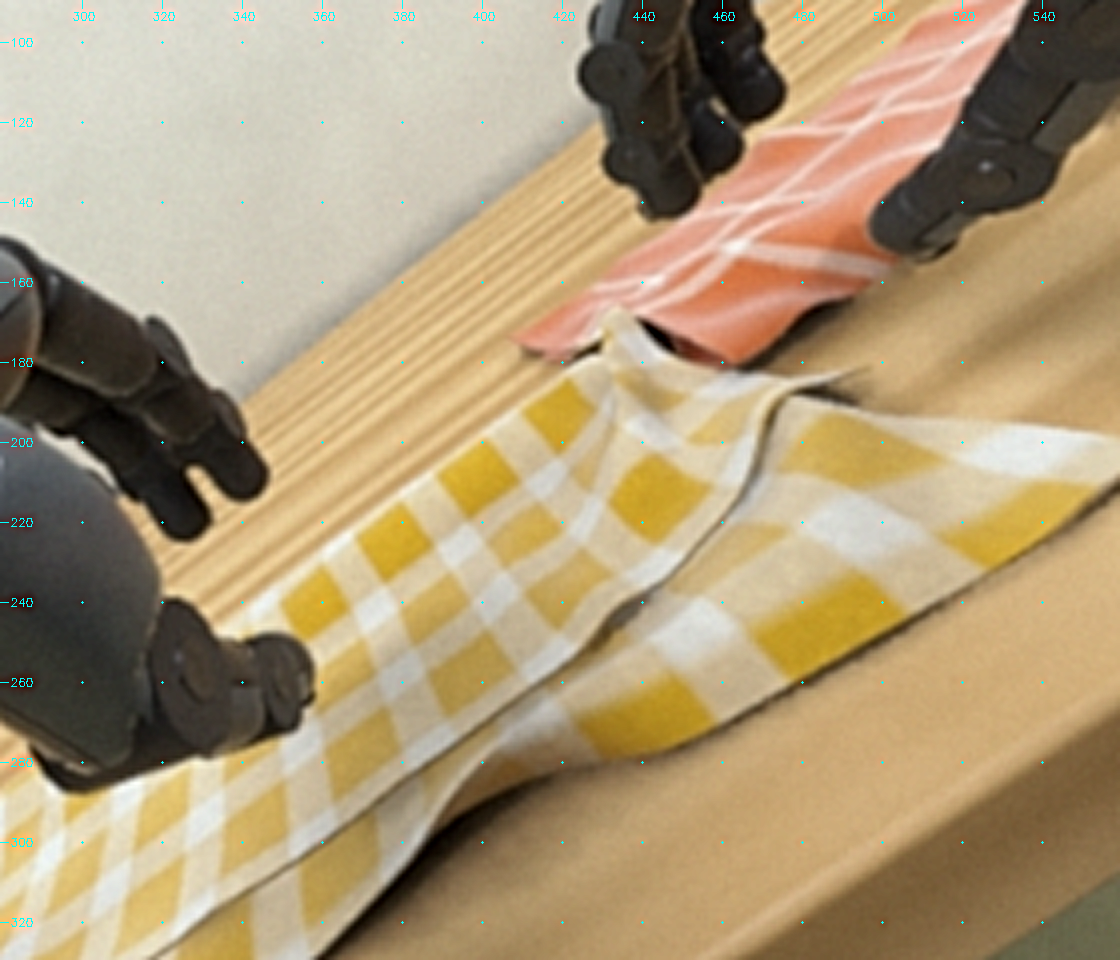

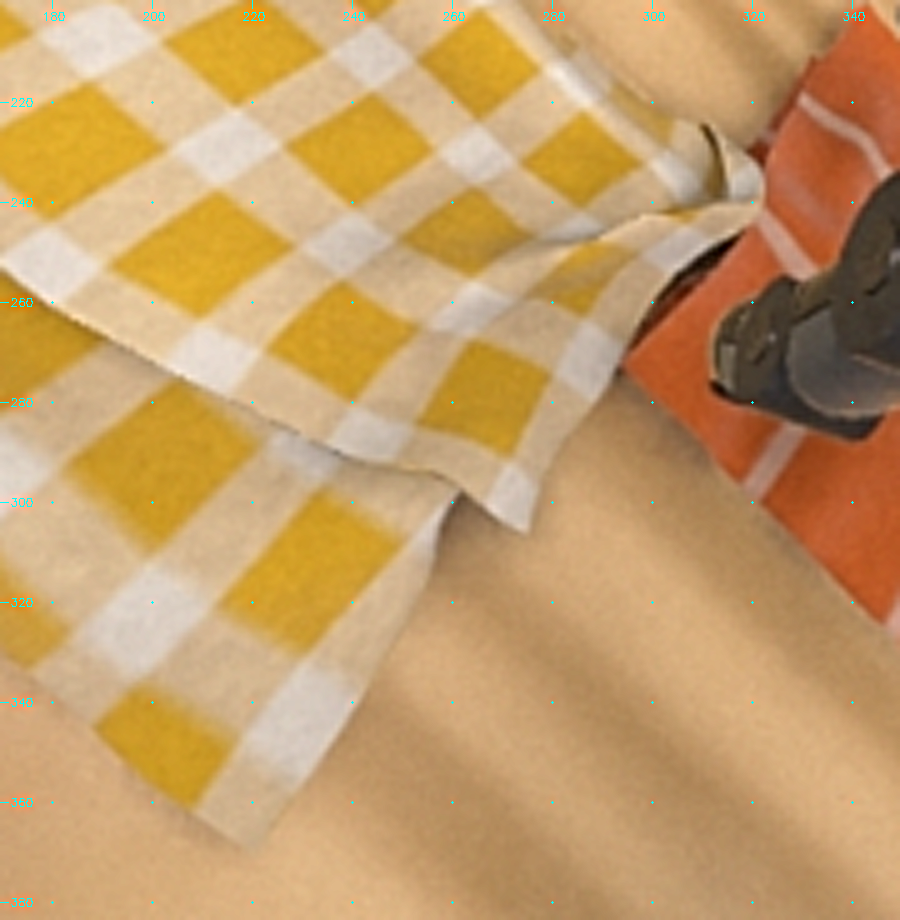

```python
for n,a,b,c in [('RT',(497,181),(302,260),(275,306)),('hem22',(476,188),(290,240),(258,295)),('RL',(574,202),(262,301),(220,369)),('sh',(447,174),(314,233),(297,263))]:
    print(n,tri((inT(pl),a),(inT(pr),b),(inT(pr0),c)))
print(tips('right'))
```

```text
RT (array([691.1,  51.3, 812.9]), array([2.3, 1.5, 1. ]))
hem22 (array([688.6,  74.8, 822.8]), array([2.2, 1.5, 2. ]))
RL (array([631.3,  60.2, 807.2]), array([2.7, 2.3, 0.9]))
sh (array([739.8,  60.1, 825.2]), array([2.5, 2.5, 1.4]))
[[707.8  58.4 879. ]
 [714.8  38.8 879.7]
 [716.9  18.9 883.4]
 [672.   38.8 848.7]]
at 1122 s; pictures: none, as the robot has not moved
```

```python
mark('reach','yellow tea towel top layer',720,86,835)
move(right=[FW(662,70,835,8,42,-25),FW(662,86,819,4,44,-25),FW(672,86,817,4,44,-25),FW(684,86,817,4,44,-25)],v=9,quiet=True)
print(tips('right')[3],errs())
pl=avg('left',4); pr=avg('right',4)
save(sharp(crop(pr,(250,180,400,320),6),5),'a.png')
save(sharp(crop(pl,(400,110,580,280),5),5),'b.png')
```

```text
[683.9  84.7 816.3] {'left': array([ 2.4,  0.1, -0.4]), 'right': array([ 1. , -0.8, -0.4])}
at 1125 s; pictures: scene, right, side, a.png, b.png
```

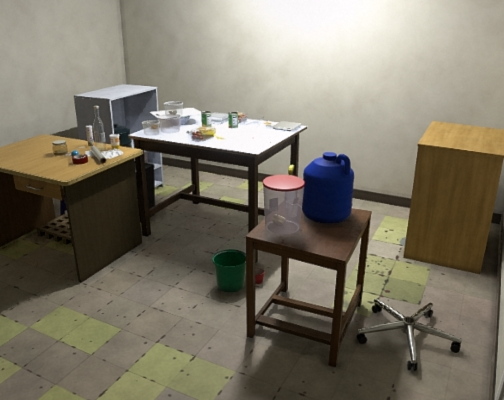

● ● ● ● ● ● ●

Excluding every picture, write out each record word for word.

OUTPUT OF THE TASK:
```python
for n,a,b,c in [('RT',(497,181),(302,260),(275,306)),('hem22',(476,188),(290,240),(258,295)),('RL',(574,202),(262,301),(220,369)),('sh',(447,174),(314,233),(297,263))]:
    print(n,tri((inT(pl),a),(inT(pr),b),(inT(pr0),c)))
print(tips('right'))
```

```text
RT (array([691.1,  51.3, 812.9]), array([2.3, 1.5, 1. ]))
hem22 (array([688.6,  74.8, 822.8]), array([2.2, 1.5, 2. ]))
RL (array([631.3,  60.2, 807.2]), array([2.7, 2.3, 0.9]))
sh (array([739.8,  60.1, 825.2]), array([2.5, 2.5, 1.4]))
[[707.8  58.4 879. ]
 [714.8  38.8 879.7]
 [716.9  18.9 883.4]
 [672.   38.8 848.7]]
at 1122 s; pictures: none, as the robot has not moved
```

```python
mark('reach','yellow tea towel top layer',720,86,835)
move(right=[FW(662,70,835,8,42,-25),FW(662,86,819,4,44,-25),FW(672,86,817,4,44,-25),FW(684,86,817,4,44,-25)],v=9,quiet=True)
print(tips('right')[3],errs())
pl=avg('left',4); pr=avg('right',4)
save(sharp(crop(pr,(250,180,400,320),6),5),'a.png')
save(sharp(crop(pl,(400,110,580,280),5),5),'b.png')
```

```text
[683.9  84.7 816.3] {'left': array([ 2.4,  0.1, -0.4]), 'right': array([ 1. , -0.8, -0.4])}
at 1125 s; pictures: scene, right, side, a.png, b.png
```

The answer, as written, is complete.